Ganden: A Joyful Land directed by Ngawang Choephel
Ganden: A Joyful Land directed by Ngawang Choephel

Ganden: A Joyful Land directed by Sundance Jury Award Winner ,Ngawang Choephel, and with Creative Consultant – Singer Annie Lennox, will have its World Premiere at DOC NYC on Tuesday November 12th.

Ngawang’s prior film, Tibet in Song, won the 2009 Special Jury prize for World Cinema at the Sundance Film Festival, making Ngawang the first Tibetan to win a Sundance award,

Ganden: A Joyful Land is the story of the last remaining generation of Tibetan Buddhist monks to have studied at the renowned Ganden monastery in Tibet. High in the mountains near Lhasa, Ganden was a city unto itself, home to nearly half a million of Tibetan Buddhist scholars, as well as the founding lineage of the Gelug tradition–that of His Holiness the Dalai Lama.

The Chinese invasion of Tibet would threaten the hundreds of years of tradition at Ganden. Hoping that if they left the monastic city empty, the Chinese army might spare it, the monks set out at night and on foot to seek safety across the Himalayas into India. This hope was not realized–the Chinese Army destroyed the ancient city shortly afterward–but survival can take many forms.

They have always been at the heart of the Tibetan refugee community where Ngawang grew up in southern India, as well as the founders of a rebuilt Ganden monastery that they struggled for decades to create, so that the teachings would not be lost. It has been Ngawang’s honor to spend the last several years with them, documenting their story. Though their numbers are slowly diminishing, these elders remain a vital link between the past and the future of Tibetan Buddhism.

Director Ngawang Choephel is an award-winning filmmaker and writer. A graduate of the Tibetan Institute of Performing Arts in Dharamsala, he taught music in India before winning a Fulbright Scholarship to study international music and filmmaking at Middlebury College in the United States. He is a recipient of Middlebury College’s Honorary Doctor of Arts Degree, Peace Abbey’s Courage of Conscience Award, and Lobsang Wangyal’s Best Act in Exile Award, and is a Sundance Institute Fellow.

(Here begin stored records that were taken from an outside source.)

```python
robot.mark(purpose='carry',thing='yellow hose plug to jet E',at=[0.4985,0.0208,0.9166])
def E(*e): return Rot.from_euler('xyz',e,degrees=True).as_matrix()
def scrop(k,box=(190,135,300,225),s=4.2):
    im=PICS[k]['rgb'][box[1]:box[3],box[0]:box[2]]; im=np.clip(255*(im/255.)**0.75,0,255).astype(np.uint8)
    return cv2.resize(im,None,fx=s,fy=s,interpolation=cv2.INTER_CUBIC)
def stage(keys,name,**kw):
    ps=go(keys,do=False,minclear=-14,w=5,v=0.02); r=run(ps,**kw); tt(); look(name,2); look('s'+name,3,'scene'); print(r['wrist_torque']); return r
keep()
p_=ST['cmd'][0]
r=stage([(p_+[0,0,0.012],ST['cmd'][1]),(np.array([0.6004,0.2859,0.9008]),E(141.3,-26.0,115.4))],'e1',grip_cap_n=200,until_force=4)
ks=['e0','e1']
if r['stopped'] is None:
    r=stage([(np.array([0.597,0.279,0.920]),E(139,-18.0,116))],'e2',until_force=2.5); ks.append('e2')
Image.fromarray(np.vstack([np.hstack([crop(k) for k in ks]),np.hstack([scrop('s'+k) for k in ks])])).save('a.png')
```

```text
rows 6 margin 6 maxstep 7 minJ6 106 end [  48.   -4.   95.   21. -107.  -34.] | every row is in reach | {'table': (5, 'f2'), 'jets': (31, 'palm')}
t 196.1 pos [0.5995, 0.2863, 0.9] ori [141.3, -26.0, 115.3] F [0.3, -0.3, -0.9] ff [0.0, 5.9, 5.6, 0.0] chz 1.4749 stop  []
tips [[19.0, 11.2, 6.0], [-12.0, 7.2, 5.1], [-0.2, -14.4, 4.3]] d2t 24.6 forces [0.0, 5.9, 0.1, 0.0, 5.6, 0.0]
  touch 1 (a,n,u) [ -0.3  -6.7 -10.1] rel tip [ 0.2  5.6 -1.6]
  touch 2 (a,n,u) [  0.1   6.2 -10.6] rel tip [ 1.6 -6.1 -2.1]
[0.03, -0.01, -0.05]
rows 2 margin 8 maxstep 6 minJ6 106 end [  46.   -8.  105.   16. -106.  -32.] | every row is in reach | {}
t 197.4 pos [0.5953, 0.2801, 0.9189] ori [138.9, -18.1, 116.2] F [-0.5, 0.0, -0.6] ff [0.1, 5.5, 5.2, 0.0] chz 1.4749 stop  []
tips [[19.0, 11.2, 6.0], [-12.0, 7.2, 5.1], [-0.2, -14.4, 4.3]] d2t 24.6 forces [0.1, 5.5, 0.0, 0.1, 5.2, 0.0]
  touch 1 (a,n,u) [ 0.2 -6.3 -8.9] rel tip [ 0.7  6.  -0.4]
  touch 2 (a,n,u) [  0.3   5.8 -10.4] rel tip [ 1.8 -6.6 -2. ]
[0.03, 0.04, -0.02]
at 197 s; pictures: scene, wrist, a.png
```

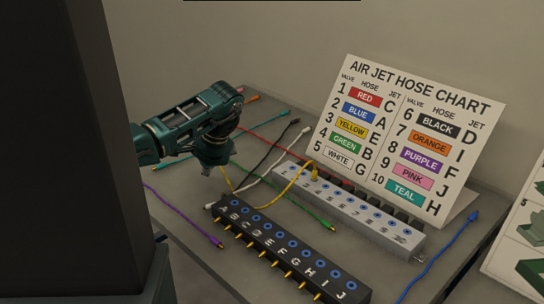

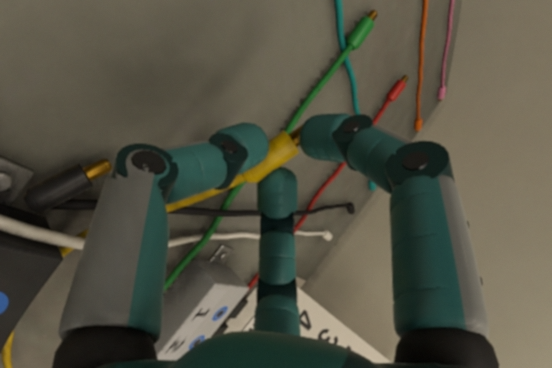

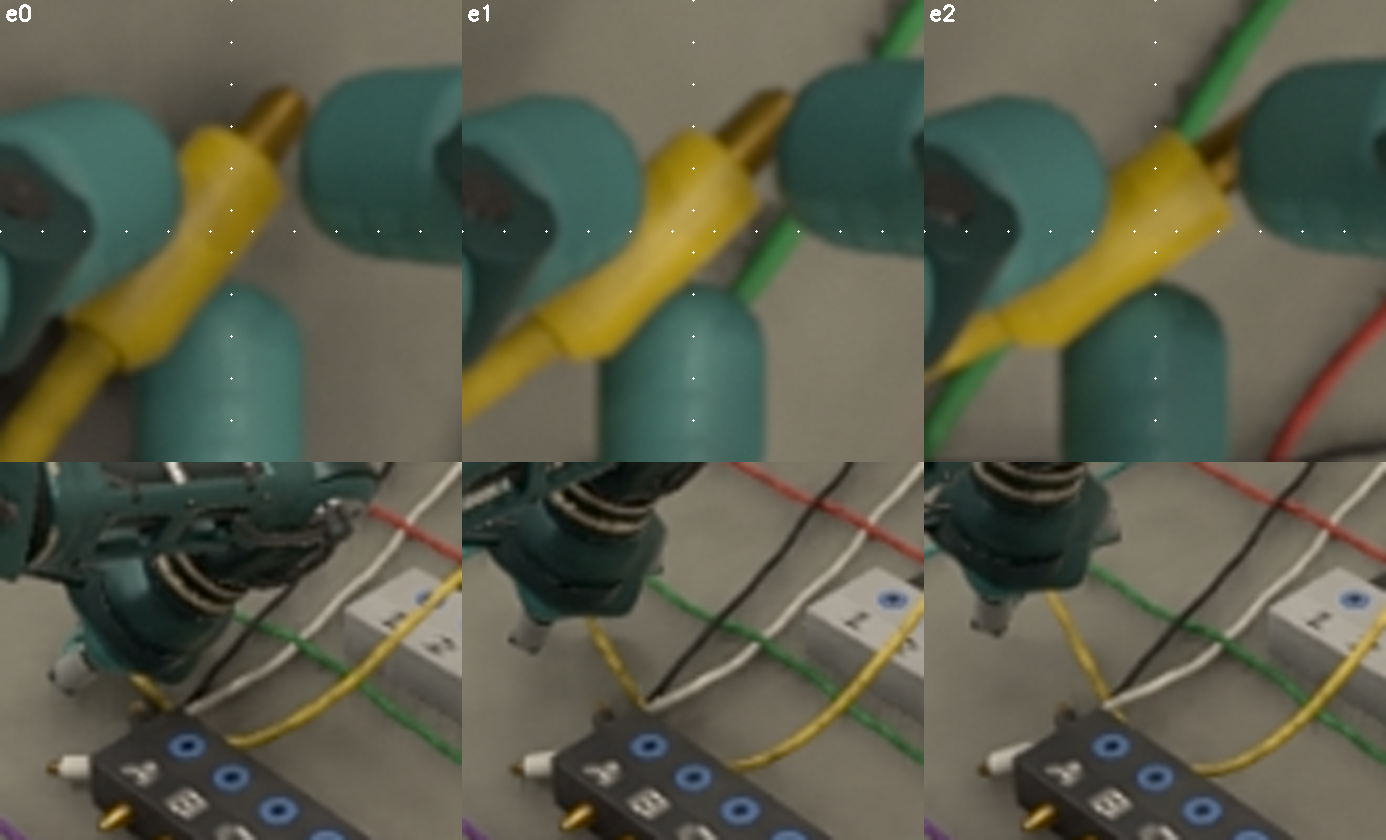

While filming his documentary “Tibet in Song”, Ngawang was arrested by Chinese authorities and accused of espionage, for which he was sentenced to 18 years in prison. International pressure secured his early release in 2002, and he resumed work on his film. “Tibet in Song” premiered at the Sundance Film Festival in 2009 where it won the Special Jury Award in the World Documentary Competition. Ngawang received international acclaim and numerous awards for his film, including the CINE Golden Eagle Award; Emerging Director Award, AAIFF; Best Documentary, Calgary International Film Festival; Cinema for Peace International Human Rights Award, Berlin; Best Documentary, San Louis Obispo International Film Festival; Special Jury Mention, One World International Film Festival Prague; Audience Award, Watch Docs International Human Rights Film Festival; Special Jury Mention, Watch Docs International Human Rights Film Festival; and Audience Award, Movies that Matter, the Hague.

Now living in the United States, Ngawang continues to be a high-profile member of the exiled Tibetan community.